Michigan Gov. Gretchen Whitmer has recently challenged the state’s newly approved tax on the sale or transfer of wholesale marijuana. On October 7th, she signed an $81 billion Mi Road Ahead Plan, funded via a new 24% wholesale tax, which will be levied on cannabis transferred from manufacturers to retailers. Effective Jan. 1, 2026, this is in addition to the state’s 10% cannabis excise tax at retail and 6% sales tax.
The Michigan Cannabis Industry Association, MiCIA, quickly took to the courts and requested the government to acknowledge the new tax law as “invalid and unenforceable.” MiCIA alleges that the steps leading up to its enactment violate several sections of the Michigan Constitution, and that it misses requirements to amend the law responsible for the legalization of marijuana in the state of Michigan.

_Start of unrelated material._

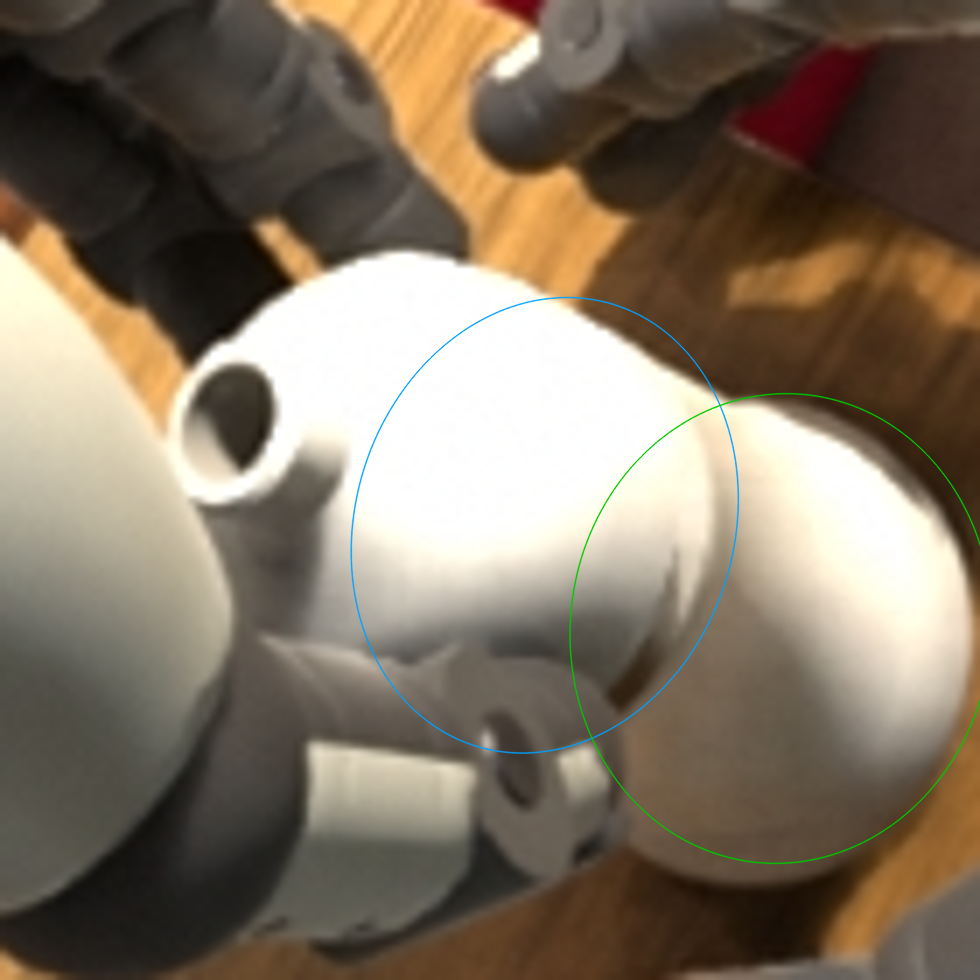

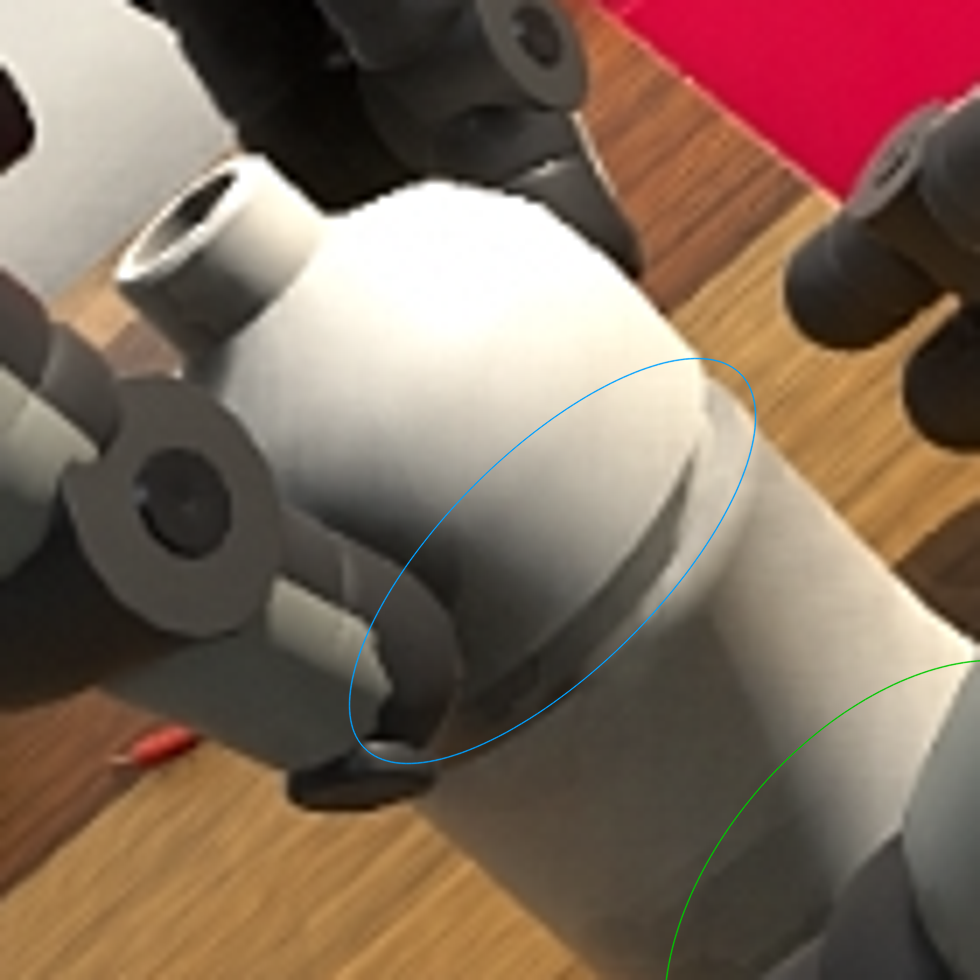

Gov. Whitmer publicly responded regarding the tax, urging Michigan lawmakers to “fix the damn roads” and prioritize state funds instead. This tax is Whitmer’s key component of a bipartisan budget deal designed to fund road repairs across the state.
As of October 2025, there are 58 cannabis dispensaries across Lansing — 30 of which are located in East Lansing. Michigan’s cannabis industry, which has been known for consistent oversupply and low prices, has seen a steady increase of recreational and medical users within the past couple of years.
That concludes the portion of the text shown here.